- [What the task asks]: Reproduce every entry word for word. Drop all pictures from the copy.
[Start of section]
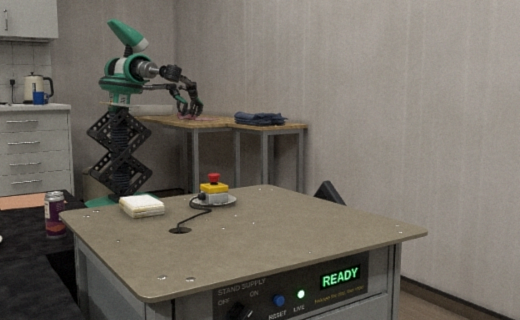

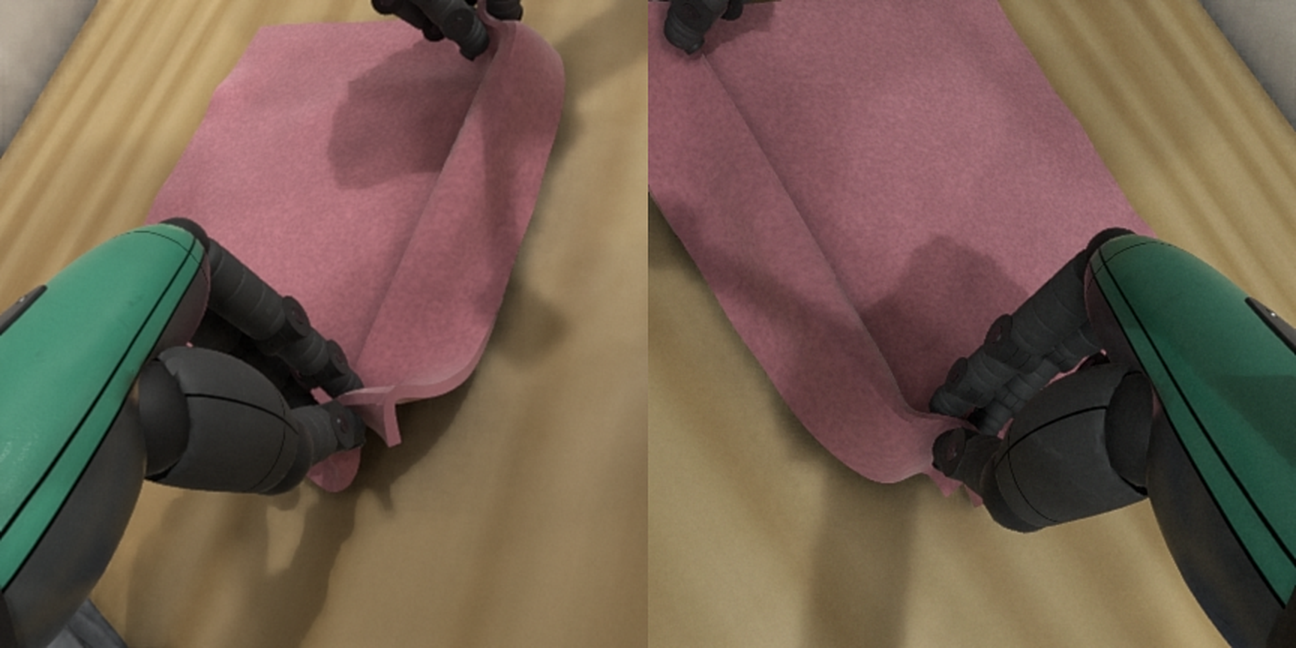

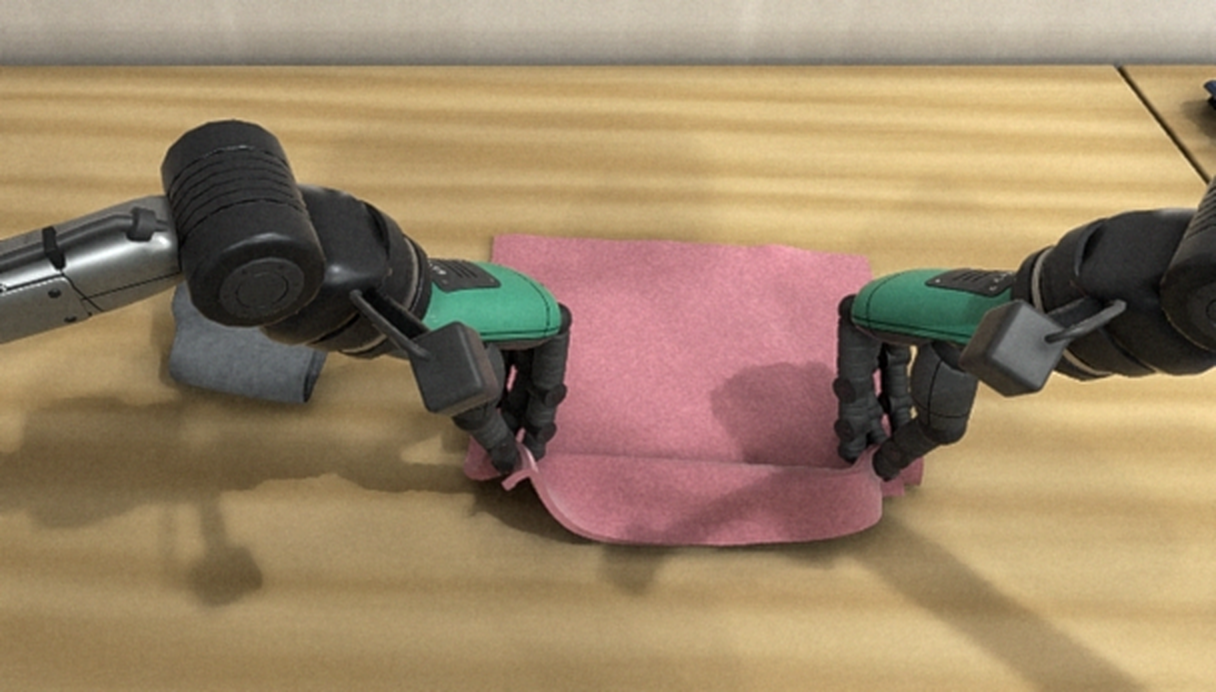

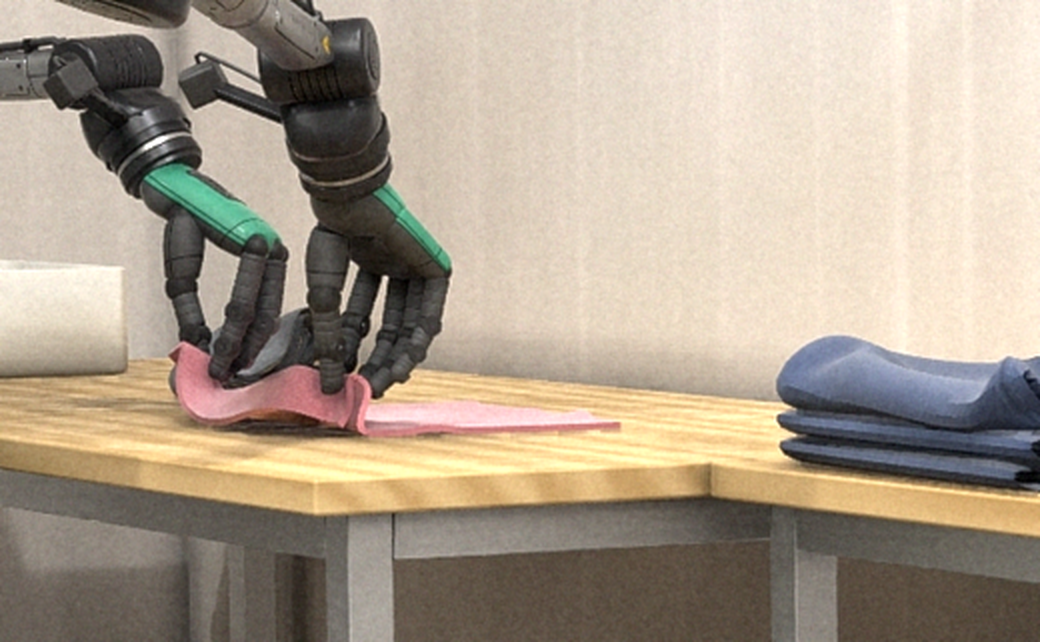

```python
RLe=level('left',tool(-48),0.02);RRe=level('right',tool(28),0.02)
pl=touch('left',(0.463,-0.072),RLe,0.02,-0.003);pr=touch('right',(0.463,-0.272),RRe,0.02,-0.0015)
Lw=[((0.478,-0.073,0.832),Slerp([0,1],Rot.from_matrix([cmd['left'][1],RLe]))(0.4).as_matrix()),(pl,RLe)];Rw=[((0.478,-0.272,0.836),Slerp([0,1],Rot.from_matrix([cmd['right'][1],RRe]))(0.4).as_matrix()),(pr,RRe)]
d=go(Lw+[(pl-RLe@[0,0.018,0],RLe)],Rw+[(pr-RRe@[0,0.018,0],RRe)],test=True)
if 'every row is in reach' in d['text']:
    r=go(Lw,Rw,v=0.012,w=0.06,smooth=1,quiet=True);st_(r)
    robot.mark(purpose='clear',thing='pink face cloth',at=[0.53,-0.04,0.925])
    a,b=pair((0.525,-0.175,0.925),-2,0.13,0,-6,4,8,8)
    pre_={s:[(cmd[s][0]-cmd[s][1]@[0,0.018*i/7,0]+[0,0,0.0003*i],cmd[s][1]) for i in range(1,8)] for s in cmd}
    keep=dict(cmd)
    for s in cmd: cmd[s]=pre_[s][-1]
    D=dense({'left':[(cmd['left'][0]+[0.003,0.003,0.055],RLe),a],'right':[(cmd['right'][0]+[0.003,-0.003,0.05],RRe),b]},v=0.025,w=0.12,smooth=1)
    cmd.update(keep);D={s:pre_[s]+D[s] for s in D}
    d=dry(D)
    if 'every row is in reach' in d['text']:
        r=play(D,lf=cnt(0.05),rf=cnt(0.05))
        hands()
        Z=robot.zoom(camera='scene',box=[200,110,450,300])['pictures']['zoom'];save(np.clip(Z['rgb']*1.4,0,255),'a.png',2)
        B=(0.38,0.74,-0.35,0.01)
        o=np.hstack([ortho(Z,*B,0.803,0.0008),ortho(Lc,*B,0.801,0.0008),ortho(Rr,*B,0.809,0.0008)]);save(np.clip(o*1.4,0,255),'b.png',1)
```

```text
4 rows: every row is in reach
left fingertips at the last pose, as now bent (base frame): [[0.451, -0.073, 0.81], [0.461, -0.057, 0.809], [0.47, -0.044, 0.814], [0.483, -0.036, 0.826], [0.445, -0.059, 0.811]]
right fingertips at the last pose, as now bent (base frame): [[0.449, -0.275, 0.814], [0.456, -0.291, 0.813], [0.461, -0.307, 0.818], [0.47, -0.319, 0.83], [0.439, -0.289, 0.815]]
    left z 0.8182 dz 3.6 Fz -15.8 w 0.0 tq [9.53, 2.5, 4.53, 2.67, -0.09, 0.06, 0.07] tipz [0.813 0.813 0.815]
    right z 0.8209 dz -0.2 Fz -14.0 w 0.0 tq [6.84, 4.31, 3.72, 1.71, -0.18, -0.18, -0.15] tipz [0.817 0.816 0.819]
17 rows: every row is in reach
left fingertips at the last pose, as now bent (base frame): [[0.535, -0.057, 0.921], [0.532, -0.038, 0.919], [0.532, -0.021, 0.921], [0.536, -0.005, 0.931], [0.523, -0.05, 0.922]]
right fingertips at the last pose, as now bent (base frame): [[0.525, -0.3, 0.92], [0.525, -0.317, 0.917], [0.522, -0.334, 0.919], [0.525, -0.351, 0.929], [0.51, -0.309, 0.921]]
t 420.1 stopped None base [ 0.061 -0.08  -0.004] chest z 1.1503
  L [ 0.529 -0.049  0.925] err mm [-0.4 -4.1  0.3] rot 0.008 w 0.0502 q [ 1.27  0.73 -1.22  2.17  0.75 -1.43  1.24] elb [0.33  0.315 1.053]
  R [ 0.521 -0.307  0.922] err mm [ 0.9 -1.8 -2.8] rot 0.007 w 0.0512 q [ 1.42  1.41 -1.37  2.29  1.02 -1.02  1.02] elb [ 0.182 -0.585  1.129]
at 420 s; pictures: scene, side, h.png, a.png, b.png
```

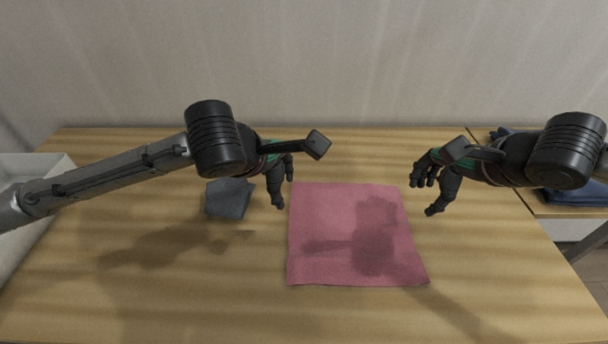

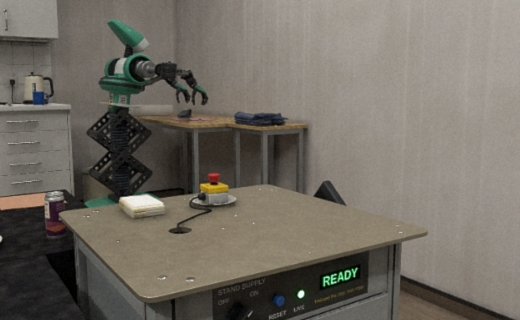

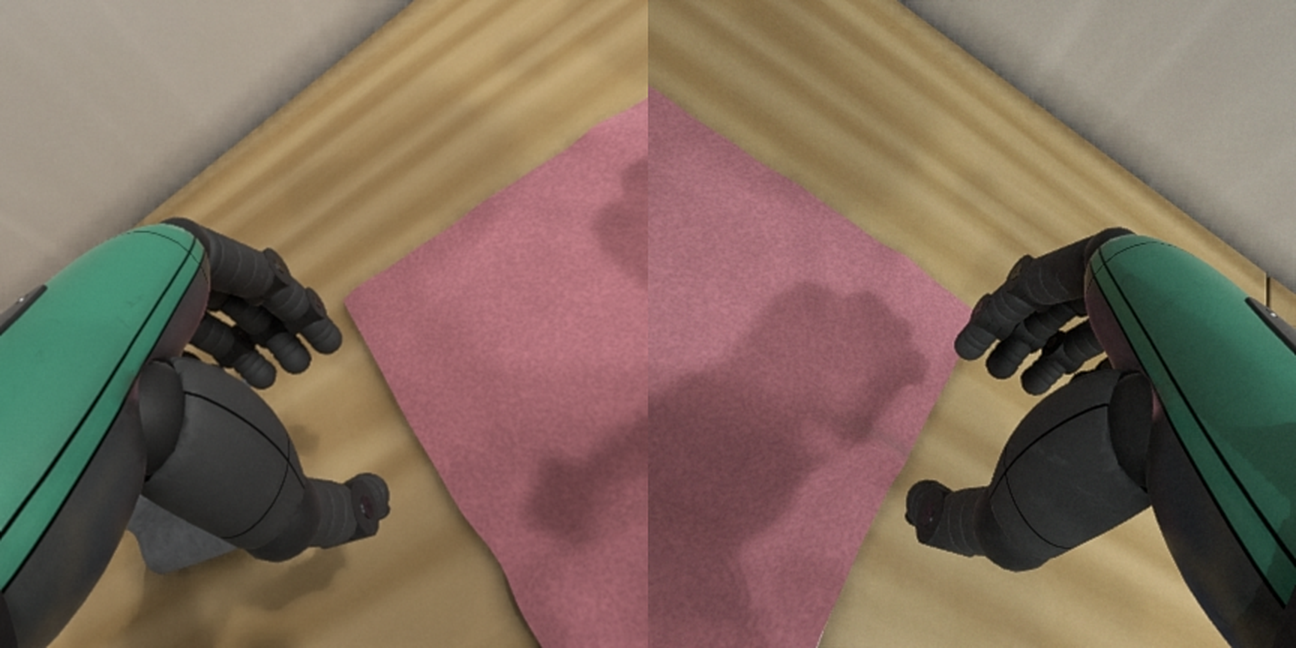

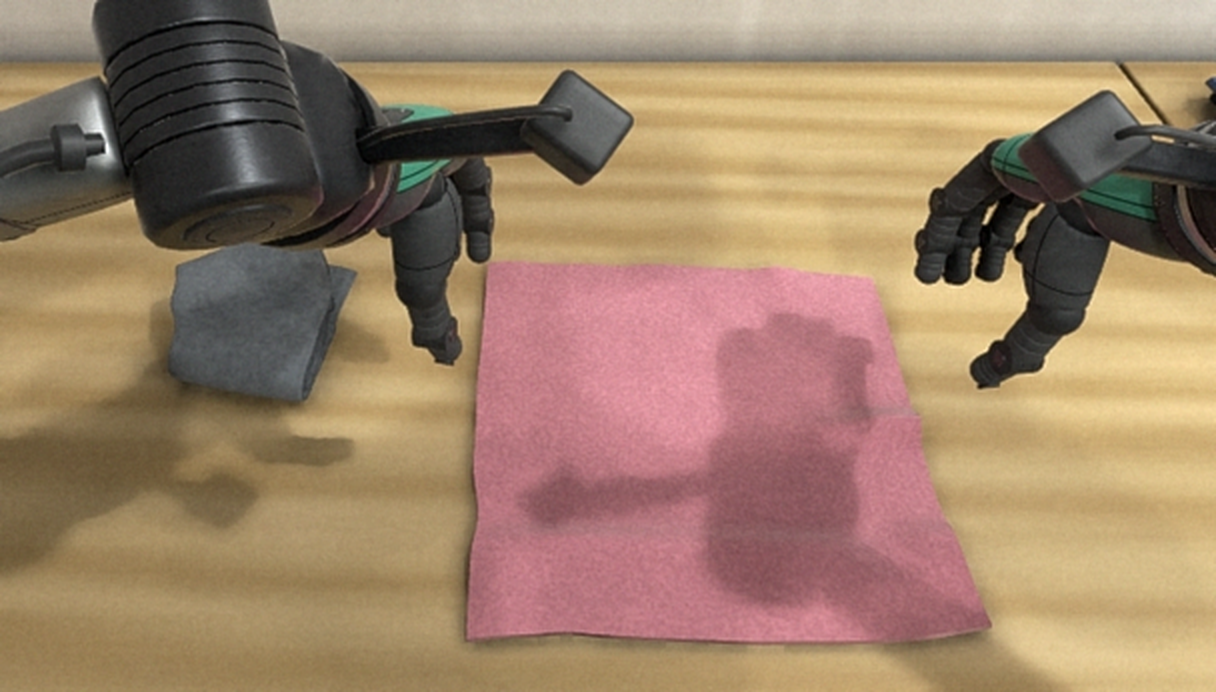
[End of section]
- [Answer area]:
```python
RLe=level('left',tool(-48),0.02);RRe=level('right',tool(28),0.02)
pl=touch('left',(0.463,-0.072),RLe,0.02,-0.003);pr=touch('right',(0.463,-0.272),RRe,0.02,-0.0015)
Lw=[((0.478,-0.073,0.832),Slerp([0,1],Rot.from_matrix([cmd['left'][1],RLe]))(0.4).as_matrix()),(pl,RLe)];Rw=[((0.478,-0.272,0.836),Slerp([0,1],Rot.from_matrix([cmd['right'][1],RRe]))(0.4).as_matrix()),(pr,RRe)]
d=go(Lw+[(pl-RLe@[0,0.018,0],RLe)],Rw+[(pr-RRe@[0,0.018,0],RRe)],test=True)
if 'every row is in reach' in d['text']:
    r=go(Lw,Rw,v=0.012,w=0.06,smooth=1,quiet=True);st_(r)
    robot.mark(purpose='clear',thing='pink face cloth',at=[0.53,-0.04,0.925])
    a,b=pair((0.525,-0.175,0.925),-2,0.13,0,-6,4,8,8)
    pre_={s:[(cmd[s][0]-cmd[s][1]@[0,0.018*i/7,0]+[0,0,0.0003*i],cmd[s][1]) for i in range(1,8)] for s in cmd}
    keep=dict(cmd)
    for s in cmd: cmd[s]=pre_[s][-1]
    D=dense({'left':[(cmd['left'][0]+[0.003,0.003,0.055],RLe),a],'right':[(cmd['right'][0]+[0.003,-0.003,0.05],RRe),b]},v=0.025,w=0.12,smooth=1)
    cmd.update(keep);D={s:pre_[s]+D[s] for s in D}
    d=dry(D)
    if 'every row is in reach' in d['text']:
        r=play(D,lf=cnt(0.05),rf=cnt(0.05))
        hands()
        Z=robot.zoom(camera='scene',box=[200,110,450,300])['pictures']['zoom'];save(np.clip(Z['rgb']*1.4,0,255),'a.png',2)
        B=(0.38,0.74,-0.35,0.01)
        o=np.hstack([ortho(Z,*B,0.803,0.0008),ortho(Lc,*B,0.801,0.0008),ortho(Rr,*B,0.809,0.0008)]);save(np.clip(o*1.4,0,255),'b.png',1)
```

```text
4 rows: every row is in reach
left fingertips at the last pose, as now bent (base frame): [[0.451, -0.073, 0.81], [0.461, -0.057, 0.809], [0.47, -0.044, 0.814], [0.483, -0.036, 0.826], [0.445, -0.059, 0.811]]
right fingertips at the last pose, as now bent (base frame): [[0.449, -0.275, 0.814], [0.456, -0.291, 0.813], [0.461, -0.307, 0.818], [0.47, -0.319, 0.83], [0.439, -0.289, 0.815]]
    left z 0.8182 dz 3.6 Fz -15.8 w 0.0 tq [9.53, 2.5, 4.53, 2.67, -0.09, 0.06, 0.07] tipz [0.813 0.813 0.815]
    right z 0.8209 dz -0.2 Fz -14.0 w 0.0 tq [6.84, 4.31, 3.72, 1.71, -0.18, -0.18, -0.15] tipz [0.817 0.816 0.819]
17 rows: every row is in reach
left fingertips at the last pose, as now bent (base frame): [[0.535, -0.057, 0.921], [0.532, -0.038, 0.919], [0.532, -0.021, 0.921], [0.536, -0.005, 0.931], [0.523, -0.05, 0.922]]
right fingertips at the last pose, as now bent (base frame): [[0.525, -0.3, 0.92], [0.525, -0.317, 0.917], [0.522, -0.334, 0.919], [0.525, -0.351, 0.929], [0.51, -0.309, 0.921]]
t 420.1 stopped None base [ 0.061 -0.08  -0.004] chest z 1.1503
  L [ 0.529 -0.049  0.925] err mm [-0.4 -4.1  0.3] rot 0.008 w 0.0502 q [ 1.27  0.73 -1.22  2.17  0.75 -1.43  1.24] elb [0.33  0.315 1.053]
  R [ 0.521 -0.307  0.922] err mm [ 0.9 -1.8 -2.8] rot 0.007 w 0.0512 q [ 1.42  1.41 -1.37  2.29  1.02 -1.02  1.02] elb [ 0.182 -0.585  1.129]
at 420 s; pictures: scene, side, h.png, a.png, b.png
```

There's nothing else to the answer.